Medically, there are limits as to how many multiples can be safely carried in pregnancy. Evolution has guided human reproduction towards one or two babies at a time, in most cases—not just to provide a nurturing pre-birth environment, but to allow a parent to feed and raise a vulnerable infant to a level of independence that can allow for other caregivers in a community to effectively assist if needed. It would, to turn a phrase, take a village of parents to raise a village of children. Fertility experts need to critically evaluate the risks of multiple embryo transplants and adhere to the medical limits of the human body. In vitro fertilization and other fertility treatments have provided many would-be parents with a chance to have a child—we should not use this unusual example as a reason to decry assisted conception and pregnancy in general, i.e. we should not throw out the baby with the bathwater. Clearly, however, we should use evidence-based guidelines as to how many multiples can be safely brought to healthy term in developing protocols and procedures for medically treating infertility.
A more challenging question takes us back to the lifeboat. Can we or should we consider setting social limits to reproduction? Our conservative brethren might cheer at this question. They have been advocating anti-choice and anti-contraceptive legislation for years. In their ideal world, families with 14 children might become the norm—but the lack of provisions of child care, economic support, and mental health services in their no-tax society might quickly bring more tragedies like those we have recently heard about in California and Ohio. On the other hand, the slippery slope of reproductive limits could bring us back to the possibility of a China-like one-child policy with the attendant infanticides of females, and overabundance of males. What about other criteria for restrictions? Parental skills, financial capabilities, home environment, etc,…? Theoretically, yes, American parents should be skilled, capable, and have a stable income and home environment. What would we do then with the father who has lost his job and his house—throw him into the parental version of debtors prison? And who would determine these criteria for a “parenting license”? Would cigarette smoking, alcohol or marijuana use, a medically challenging family history, or chronic conditions such as diabetes, asthma, obesity, and hypertension exclude some from being parents? Would a particular ethnicity? Eugenics would once again rear its ugly head.
Then could we simply consider stopping public assistance once parents have exceeded reproductive limits that would strain our society’s economic lifeboat? Theoretically, yes. But then, we would be punishing the children who did not choose to be born into large, poor families. Close their doors to equal opportunity and we might find our “lifeboat” society attacked by very angry outcasts who have nothing to lose.

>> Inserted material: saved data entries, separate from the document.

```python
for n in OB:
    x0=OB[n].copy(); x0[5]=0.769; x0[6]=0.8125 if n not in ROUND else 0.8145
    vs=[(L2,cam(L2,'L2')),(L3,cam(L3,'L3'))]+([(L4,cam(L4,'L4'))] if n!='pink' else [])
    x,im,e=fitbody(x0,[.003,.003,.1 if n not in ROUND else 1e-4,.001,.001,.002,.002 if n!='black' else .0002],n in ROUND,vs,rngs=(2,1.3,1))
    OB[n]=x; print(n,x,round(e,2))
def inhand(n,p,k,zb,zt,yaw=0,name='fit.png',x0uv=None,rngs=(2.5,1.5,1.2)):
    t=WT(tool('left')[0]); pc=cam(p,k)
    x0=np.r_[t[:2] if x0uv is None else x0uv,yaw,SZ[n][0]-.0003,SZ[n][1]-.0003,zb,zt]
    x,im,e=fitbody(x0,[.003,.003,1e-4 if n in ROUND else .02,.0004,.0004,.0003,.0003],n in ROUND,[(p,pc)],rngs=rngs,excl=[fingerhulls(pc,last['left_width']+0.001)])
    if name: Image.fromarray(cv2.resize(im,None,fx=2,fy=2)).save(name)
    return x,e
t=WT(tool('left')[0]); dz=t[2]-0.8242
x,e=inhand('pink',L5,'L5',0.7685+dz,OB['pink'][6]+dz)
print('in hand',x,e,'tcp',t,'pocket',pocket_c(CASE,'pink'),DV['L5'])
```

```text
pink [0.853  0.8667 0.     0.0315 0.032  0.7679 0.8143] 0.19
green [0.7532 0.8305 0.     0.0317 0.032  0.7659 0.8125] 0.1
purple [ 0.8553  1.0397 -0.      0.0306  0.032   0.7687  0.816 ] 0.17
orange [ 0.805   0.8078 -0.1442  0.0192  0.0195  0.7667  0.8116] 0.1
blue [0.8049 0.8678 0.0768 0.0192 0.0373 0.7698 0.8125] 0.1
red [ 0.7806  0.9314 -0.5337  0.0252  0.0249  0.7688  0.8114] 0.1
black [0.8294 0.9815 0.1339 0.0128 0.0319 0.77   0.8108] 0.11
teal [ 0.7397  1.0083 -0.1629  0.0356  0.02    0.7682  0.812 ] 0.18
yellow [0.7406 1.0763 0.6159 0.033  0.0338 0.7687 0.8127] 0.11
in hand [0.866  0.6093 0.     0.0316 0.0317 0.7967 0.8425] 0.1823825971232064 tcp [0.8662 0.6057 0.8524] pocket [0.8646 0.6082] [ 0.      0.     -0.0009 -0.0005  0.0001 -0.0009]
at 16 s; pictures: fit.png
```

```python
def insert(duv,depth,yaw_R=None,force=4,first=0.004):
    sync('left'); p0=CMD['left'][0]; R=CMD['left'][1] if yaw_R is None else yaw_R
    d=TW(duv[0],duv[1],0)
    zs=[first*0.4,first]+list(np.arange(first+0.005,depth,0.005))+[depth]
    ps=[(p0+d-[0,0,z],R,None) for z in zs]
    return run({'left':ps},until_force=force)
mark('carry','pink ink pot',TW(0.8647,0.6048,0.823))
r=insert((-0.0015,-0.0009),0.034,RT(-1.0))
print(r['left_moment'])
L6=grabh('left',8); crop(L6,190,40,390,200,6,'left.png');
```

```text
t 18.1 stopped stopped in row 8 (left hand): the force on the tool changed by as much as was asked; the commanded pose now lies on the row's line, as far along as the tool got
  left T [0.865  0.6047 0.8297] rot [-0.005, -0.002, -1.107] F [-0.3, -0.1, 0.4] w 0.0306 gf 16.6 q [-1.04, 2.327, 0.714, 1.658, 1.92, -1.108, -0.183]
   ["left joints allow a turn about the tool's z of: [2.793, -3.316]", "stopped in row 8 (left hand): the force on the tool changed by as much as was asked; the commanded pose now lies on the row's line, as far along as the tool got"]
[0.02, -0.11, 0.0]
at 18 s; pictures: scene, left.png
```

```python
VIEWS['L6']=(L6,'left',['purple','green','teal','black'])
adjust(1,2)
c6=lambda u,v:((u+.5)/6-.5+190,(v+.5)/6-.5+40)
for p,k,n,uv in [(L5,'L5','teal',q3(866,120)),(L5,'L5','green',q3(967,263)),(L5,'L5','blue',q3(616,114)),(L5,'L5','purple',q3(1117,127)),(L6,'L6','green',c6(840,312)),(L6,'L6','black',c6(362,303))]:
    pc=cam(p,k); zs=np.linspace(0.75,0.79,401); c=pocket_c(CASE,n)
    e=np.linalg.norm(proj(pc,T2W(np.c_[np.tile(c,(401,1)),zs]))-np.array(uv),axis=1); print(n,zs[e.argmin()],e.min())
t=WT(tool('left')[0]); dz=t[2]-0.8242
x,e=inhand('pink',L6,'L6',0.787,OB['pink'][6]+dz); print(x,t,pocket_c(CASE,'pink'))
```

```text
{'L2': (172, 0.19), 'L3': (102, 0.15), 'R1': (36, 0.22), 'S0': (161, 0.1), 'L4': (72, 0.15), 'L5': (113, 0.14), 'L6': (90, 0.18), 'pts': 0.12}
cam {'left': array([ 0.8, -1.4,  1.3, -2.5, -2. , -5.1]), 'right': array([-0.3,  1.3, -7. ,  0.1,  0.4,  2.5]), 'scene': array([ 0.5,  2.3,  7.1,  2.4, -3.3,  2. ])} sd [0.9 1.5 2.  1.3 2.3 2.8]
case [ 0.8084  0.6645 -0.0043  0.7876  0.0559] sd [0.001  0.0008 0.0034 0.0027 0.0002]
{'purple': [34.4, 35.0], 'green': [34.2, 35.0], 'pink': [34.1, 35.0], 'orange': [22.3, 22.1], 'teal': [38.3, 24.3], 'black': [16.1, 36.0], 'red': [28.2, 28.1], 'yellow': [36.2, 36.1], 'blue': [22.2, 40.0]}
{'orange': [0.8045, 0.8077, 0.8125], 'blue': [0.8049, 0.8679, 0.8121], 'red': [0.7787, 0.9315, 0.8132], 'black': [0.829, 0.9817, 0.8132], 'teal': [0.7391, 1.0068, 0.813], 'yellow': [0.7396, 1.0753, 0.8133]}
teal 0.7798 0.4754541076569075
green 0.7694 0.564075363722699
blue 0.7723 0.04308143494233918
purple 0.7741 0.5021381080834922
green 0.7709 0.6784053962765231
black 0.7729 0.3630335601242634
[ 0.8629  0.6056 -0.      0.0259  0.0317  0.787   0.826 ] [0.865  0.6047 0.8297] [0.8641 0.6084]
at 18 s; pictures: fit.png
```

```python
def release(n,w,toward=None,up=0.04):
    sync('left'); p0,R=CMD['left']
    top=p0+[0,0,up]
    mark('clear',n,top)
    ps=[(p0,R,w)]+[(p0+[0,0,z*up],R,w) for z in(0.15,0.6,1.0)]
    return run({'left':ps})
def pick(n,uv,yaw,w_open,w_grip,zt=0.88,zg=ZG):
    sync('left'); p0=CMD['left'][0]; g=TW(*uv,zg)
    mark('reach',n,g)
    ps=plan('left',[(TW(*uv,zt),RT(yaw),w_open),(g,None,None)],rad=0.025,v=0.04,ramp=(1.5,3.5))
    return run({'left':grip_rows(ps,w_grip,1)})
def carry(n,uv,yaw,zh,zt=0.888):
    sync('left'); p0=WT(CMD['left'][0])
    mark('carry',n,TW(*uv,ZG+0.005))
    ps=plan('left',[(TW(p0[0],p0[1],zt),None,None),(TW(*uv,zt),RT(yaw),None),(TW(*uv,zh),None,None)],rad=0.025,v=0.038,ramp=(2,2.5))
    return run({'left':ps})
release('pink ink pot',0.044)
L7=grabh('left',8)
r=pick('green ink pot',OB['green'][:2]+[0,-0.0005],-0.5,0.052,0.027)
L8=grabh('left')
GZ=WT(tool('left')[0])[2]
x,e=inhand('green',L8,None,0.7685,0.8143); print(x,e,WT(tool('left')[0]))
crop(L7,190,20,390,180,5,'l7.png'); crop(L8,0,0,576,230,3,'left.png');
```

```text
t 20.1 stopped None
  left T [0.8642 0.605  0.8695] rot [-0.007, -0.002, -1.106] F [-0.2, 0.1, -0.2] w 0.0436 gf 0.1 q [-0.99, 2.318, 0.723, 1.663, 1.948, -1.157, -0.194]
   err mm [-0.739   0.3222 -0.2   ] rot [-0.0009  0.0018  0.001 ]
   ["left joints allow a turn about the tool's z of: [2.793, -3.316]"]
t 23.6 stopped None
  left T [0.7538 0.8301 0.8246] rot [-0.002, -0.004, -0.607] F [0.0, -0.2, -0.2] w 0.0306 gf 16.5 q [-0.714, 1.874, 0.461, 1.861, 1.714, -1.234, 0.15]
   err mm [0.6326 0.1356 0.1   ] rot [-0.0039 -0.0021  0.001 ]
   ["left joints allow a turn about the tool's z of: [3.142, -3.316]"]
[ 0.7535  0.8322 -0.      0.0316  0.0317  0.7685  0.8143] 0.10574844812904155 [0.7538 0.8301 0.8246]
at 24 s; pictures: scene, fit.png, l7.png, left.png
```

Obviously, the choices this mother and this family have made to continue a pregnancy with octuplets and to raise 14 children in economically challenging circumstances are an example of one end of the spectrum of choice. Her choices would most definitely not be mine. But this rare exception should not lead us to castigate the scientific advances that have allowed so many parents-to-be to achieve their dreams through medically guided fertility treatments. Nor should it lead us to pull up our gangplanks and barricade ourselves in the lifeboat fortress fearing that our tax dollars are being wasted on the humanitarian effort of providing children with food, a home, and a good education. That investment will still pay off—14 times.